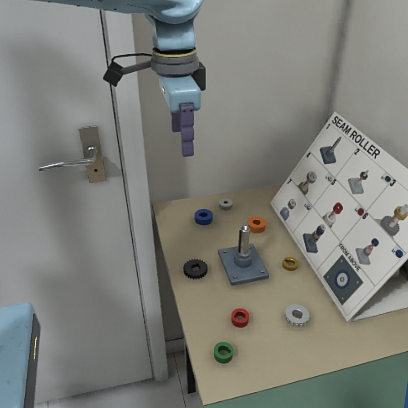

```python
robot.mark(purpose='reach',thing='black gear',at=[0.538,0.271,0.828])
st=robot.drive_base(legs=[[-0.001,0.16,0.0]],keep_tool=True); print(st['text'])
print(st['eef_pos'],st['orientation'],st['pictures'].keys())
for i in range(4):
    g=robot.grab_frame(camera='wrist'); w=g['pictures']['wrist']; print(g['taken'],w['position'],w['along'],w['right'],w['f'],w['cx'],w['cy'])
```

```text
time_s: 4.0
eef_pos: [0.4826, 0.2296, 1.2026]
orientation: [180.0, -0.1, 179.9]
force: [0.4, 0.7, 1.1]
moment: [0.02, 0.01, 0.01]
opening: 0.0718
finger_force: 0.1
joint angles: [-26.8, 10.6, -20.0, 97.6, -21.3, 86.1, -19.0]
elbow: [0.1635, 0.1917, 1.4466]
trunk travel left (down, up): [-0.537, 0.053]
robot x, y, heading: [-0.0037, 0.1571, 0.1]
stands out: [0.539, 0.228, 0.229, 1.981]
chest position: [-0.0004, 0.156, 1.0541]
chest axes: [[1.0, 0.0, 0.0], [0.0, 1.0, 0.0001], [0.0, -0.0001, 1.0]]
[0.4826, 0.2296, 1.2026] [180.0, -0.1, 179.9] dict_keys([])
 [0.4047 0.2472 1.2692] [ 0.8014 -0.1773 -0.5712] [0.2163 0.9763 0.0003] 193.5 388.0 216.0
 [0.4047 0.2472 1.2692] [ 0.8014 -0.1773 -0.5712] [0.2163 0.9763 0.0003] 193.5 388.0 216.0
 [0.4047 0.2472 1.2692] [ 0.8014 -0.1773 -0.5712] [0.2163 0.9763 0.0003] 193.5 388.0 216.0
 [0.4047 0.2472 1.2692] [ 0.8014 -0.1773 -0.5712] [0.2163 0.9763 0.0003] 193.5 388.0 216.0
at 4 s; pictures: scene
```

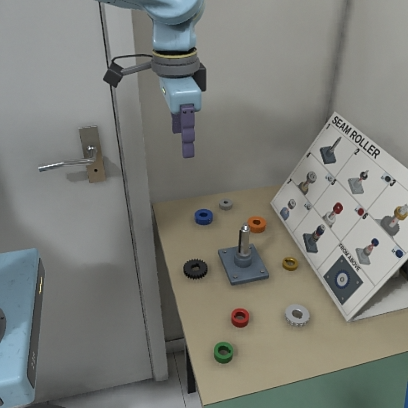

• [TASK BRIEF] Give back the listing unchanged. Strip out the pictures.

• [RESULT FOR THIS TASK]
```python
robot.mark(purpose='reach',thing='black gear',at=[0.538,0.271,0.828])
st=robot.drive_base(legs=[[-0.001,0.16,0.0]],keep_tool=True); print(st['text'])
print(st['eef_pos'],st['orientation'],st['pictures'].keys())
for i in range(4):
    g=robot.grab_frame(camera='wrist'); w=g['pictures']['wrist']; print(g['taken'],w['position'],w['along'],w['right'],w['f'],w['cx'],w['cy'])
```

```text
time_s: 4.0
eef_pos: [0.4826, 0.2296, 1.2026]
orientation: [180.0, -0.1, 179.9]
force: [0.4, 0.7, 1.1]
moment: [0.02, 0.01, 0.01]
opening: 0.0718
finger_force: 0.1
joint angles: [-26.8, 10.6, -20.0, 97.6, -21.3, 86.1, -19.0]
elbow: [0.1635, 0.1917, 1.4466]
trunk travel left (down, up): [-0.537, 0.053]
robot x, y, heading: [-0.0037, 0.1571, 0.1]
stands out: [0.539, 0.228, 0.229, 1.981]
chest position: [-0.0004, 0.156, 1.0541]
chest axes: [[1.0, 0.0, 0.0], [0.0, 1.0, 0.0001], [0.0, -0.0001, 1.0]]
[0.4826, 0.2296, 1.2026] [180.0, -0.1, 179.9] dict_keys([])
 [0.4047 0.2472 1.2692] [ 0.8014 -0.1773 -0.5712] [0.2163 0.9763 0.0003] 193.5 388.0 216.0
 [0.4047 0.2472 1.2692] [ 0.8014 -0.1773 -0.5712] [0.2163 0.9763 0.0003] 193.5 388.0 216.0
 [0.4047 0.2472 1.2692] [ 0.8014 -0.1773 -0.5712] [0.2163 0.9763 0.0003] 193.5 388.0 216.0
 [0.4047 0.2472 1.2692] [ 0.8014 -0.1773 -0.5712] [0.2163 0.9763 0.0003] 193.5 388.0 216.0
at 4 s; pictures: scene
```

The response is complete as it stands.